The White House Council on Environmental Quality (CEQ) recently released interim guidance on Carbon Capture, Utilization, and Sequestration (CCUS) to assist federal agencies with regulation, permitting, and associated activities. We filed comments urging CEQ to update the guidance document with additional targeted recommendations for agencies. Our comments offer the following suggestions:

  • CEQ should encourage agencies to develop more transparent monitoring, reporting and verification (MRV) programs. This will help build public confidence in the effectiveness and safety of CCUS, avoid possible fraud, and enable vast improvements in carbon offset and removal regimes that play crucial roles in some states’ net-zero-greenhouse gas laws and many companies’ climate strategies. MRV systems should be externally verifiable to the extent possible, and agencies should analyze MRV technology gaps and stimulate the development of useful technologies.

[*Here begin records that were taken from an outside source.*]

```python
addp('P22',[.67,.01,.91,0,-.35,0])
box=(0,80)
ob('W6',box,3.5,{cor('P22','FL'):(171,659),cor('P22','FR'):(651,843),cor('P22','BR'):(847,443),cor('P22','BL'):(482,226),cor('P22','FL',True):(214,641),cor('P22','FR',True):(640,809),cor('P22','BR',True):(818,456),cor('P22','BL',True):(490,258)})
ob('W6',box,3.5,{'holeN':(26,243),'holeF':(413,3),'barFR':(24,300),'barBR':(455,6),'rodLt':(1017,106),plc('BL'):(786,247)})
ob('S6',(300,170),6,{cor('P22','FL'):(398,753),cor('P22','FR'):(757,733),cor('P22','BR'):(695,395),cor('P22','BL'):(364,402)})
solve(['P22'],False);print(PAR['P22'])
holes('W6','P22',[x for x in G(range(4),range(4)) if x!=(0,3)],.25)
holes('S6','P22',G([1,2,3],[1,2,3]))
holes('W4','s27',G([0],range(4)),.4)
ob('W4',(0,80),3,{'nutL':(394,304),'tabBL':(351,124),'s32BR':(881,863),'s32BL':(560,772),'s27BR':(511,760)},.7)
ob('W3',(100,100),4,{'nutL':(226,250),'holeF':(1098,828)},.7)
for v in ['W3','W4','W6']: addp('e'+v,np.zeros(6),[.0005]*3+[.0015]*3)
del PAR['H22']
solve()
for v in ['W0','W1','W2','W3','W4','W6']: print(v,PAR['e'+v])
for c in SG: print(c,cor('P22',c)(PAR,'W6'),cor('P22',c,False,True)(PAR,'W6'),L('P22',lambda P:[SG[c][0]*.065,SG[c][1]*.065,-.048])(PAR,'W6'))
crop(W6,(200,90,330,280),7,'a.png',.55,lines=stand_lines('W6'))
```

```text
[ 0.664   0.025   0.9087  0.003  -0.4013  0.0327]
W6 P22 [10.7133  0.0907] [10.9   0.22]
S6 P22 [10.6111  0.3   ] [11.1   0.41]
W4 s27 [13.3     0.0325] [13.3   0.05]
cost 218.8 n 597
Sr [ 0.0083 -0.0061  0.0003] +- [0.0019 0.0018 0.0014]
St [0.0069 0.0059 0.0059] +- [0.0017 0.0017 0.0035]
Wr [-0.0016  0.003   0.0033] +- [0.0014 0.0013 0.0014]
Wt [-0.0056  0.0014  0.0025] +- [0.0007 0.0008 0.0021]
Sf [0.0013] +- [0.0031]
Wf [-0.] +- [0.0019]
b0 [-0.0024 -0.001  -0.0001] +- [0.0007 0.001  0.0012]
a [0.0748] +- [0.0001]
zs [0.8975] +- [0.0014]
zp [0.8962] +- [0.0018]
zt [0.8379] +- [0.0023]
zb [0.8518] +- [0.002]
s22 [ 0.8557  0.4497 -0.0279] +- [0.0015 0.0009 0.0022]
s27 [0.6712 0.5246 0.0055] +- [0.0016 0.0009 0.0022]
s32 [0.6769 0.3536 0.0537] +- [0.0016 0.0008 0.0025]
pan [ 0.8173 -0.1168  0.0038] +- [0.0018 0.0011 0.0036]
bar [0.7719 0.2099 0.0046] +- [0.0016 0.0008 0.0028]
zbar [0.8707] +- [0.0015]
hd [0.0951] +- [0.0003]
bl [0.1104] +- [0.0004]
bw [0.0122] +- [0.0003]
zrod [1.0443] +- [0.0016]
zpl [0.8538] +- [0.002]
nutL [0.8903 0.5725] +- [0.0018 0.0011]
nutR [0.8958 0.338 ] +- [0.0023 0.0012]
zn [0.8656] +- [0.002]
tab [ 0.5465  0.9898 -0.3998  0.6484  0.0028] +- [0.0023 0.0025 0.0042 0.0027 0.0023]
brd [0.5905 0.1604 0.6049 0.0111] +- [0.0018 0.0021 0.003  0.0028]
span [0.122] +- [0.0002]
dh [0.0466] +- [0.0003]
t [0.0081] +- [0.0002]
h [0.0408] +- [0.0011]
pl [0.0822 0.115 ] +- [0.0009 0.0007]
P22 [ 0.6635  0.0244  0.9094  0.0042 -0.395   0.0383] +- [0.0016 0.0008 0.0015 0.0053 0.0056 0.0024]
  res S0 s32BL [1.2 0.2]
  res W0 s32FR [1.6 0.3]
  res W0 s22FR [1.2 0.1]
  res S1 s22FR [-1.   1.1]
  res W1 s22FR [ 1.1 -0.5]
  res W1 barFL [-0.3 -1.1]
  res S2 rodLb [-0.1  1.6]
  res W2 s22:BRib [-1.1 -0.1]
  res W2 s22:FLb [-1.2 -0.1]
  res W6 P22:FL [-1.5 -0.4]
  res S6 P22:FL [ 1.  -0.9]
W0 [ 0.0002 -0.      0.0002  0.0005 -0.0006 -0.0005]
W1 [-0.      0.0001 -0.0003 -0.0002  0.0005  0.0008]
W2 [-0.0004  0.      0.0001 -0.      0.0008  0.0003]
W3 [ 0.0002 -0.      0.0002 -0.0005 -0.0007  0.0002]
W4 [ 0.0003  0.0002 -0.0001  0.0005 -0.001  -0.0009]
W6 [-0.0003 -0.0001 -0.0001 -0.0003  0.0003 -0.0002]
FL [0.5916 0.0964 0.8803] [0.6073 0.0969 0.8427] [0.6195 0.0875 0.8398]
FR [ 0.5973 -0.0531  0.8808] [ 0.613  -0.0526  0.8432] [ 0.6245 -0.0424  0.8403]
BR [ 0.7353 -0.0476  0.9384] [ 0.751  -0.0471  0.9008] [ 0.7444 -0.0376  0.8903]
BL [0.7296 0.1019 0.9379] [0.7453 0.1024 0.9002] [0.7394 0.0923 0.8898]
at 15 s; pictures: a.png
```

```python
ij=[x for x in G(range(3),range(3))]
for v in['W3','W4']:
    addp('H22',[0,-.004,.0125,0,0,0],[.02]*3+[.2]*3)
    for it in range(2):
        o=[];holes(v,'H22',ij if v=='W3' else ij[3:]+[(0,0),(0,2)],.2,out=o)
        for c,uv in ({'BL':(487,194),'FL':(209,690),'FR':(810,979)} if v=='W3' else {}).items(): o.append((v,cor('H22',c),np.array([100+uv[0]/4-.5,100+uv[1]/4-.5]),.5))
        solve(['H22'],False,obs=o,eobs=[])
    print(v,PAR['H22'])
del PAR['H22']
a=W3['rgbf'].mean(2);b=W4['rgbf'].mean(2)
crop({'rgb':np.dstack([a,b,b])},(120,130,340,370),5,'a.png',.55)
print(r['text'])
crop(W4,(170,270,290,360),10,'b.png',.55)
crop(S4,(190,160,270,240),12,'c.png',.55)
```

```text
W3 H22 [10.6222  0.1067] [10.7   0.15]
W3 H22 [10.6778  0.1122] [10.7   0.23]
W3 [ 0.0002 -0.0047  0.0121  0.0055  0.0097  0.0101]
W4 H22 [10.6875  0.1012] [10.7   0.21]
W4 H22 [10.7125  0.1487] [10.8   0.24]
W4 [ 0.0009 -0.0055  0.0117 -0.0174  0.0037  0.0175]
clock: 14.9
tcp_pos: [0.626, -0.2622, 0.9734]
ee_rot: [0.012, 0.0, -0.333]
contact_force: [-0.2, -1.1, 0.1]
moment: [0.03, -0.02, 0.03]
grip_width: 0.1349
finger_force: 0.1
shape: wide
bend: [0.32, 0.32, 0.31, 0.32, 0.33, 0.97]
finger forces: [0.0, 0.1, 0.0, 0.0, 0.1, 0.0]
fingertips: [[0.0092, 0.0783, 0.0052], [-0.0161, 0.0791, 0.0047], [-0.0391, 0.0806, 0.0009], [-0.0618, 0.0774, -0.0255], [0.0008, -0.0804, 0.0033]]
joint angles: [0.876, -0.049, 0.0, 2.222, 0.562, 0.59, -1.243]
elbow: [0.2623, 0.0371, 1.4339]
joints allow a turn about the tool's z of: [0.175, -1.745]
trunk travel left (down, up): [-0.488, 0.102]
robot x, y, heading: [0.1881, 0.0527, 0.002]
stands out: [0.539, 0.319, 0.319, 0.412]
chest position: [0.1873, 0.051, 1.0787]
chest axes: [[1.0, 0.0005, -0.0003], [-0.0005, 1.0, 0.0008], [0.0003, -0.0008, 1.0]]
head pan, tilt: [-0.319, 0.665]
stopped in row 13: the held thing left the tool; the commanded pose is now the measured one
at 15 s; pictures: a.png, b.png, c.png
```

  • CEQ should advise agencies to focus their resources primarily on CCUS activities and projects with the greatest expected net benefits, such as prioritizing carbon dioxide removal over approaches that entail greater lifecycle emissions or local environmental impacts. CEQ’s guidance should encourage agencies to clearly differentiate between direct air capture (DAC), point-source capture, and other categories of CCUS in both their prioritization decisions and their public communications.
  • CEQ should encourage agencies to overtly prioritize community participation, environmental justice, and the generation of local net benefits in the creation of the four regional DAC hubs established by the Infrastructure Investment and Jobs Act.
  • CEQ should advise agencies to address discrepancies in lifecycle analysis burdens for CCUS tax credits offered under Section 45Q of the Internal Revenue Code. Currently, developers of carbon utilization projects face more burdensome requirements to receive 45Q tax credits than do developers of enhanced oil recovery projects. Agencies can provide resources to help remedy this discrepancy.